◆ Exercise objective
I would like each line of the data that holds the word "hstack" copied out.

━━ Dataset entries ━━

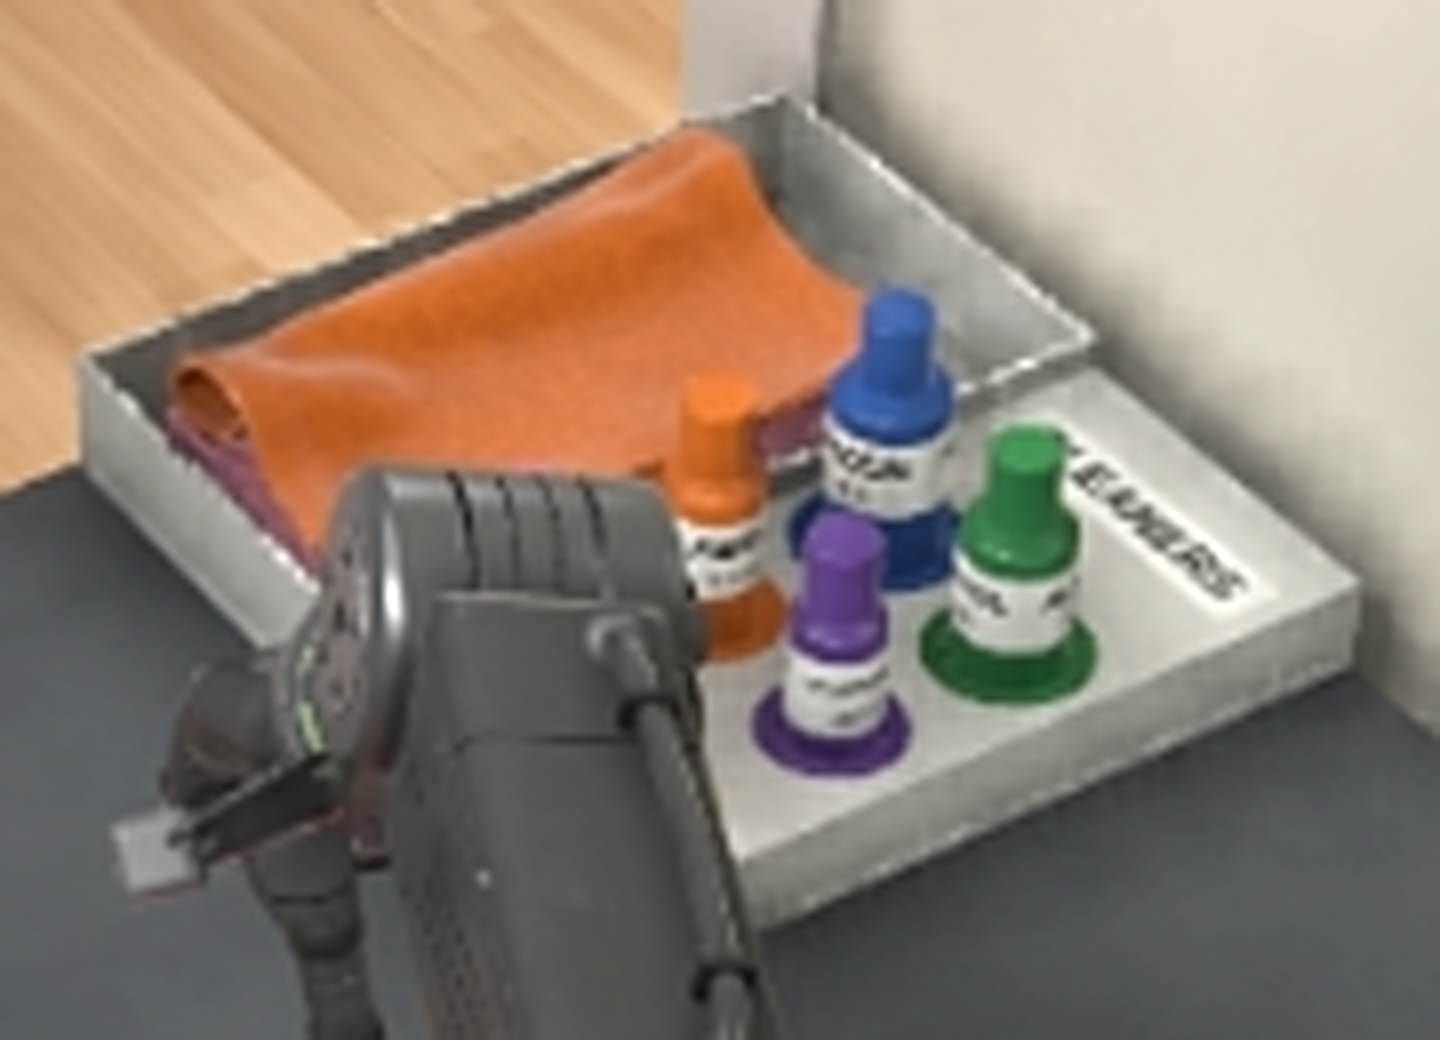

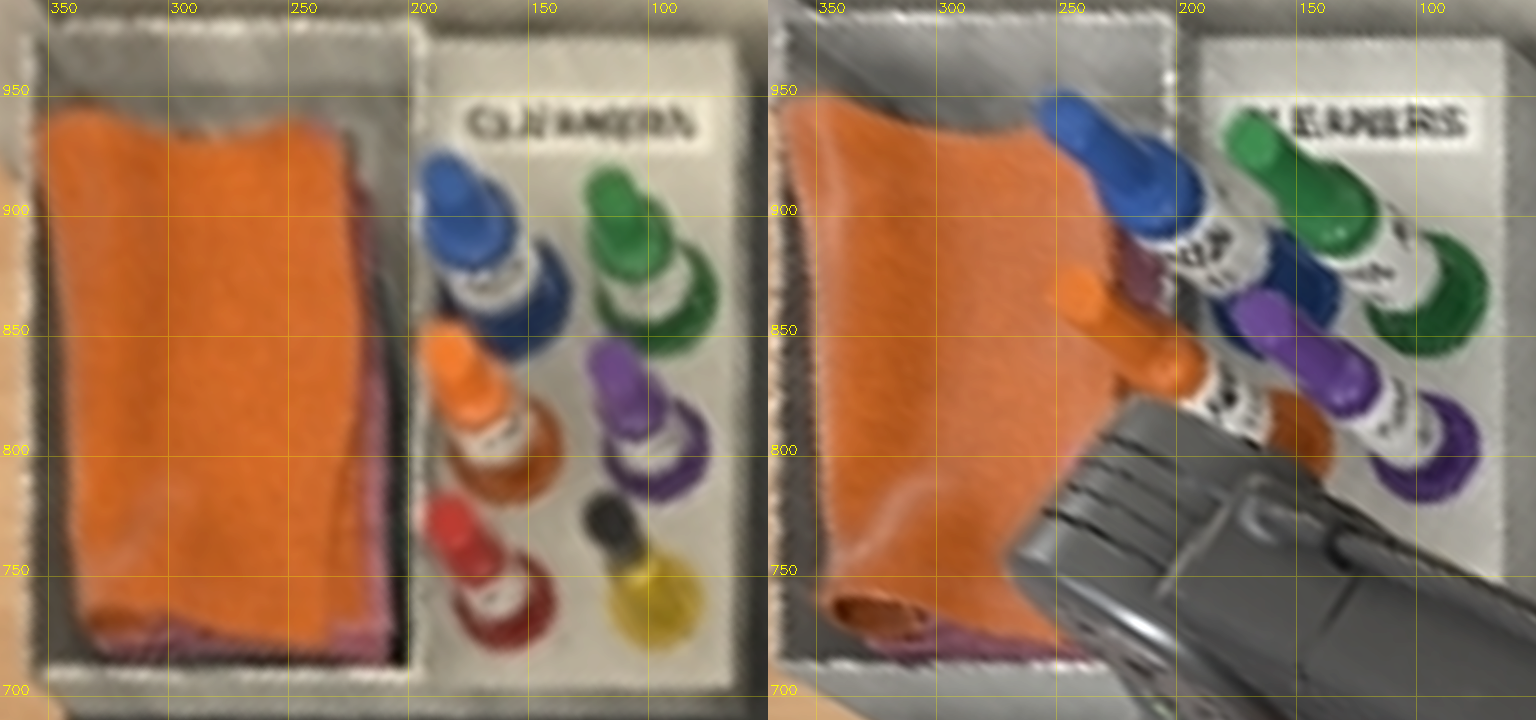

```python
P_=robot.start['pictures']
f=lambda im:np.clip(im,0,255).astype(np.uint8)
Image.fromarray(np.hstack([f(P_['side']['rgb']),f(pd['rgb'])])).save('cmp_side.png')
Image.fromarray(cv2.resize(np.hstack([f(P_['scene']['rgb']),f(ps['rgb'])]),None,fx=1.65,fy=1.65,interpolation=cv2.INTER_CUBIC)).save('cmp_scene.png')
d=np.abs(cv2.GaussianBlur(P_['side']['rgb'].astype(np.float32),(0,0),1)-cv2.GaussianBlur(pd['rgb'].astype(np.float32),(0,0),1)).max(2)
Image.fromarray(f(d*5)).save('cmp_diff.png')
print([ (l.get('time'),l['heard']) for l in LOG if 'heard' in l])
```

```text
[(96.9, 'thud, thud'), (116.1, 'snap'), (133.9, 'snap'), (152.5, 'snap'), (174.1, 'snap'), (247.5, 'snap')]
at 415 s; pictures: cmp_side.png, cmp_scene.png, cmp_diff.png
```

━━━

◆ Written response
Image.fromarray(np.hstack([f(P_['side']['rgb']),f(pd['rgb'])])).save('cmp_side.png')
Image.fromarray(cv2.resize(np.hstack([f(P_['scene']['rgb']),f(ps['rgb'])]),None,fx=1.65,fy=1.65,interpolation=cv2.INTER_CUBIC)).save('cmp_scene.png')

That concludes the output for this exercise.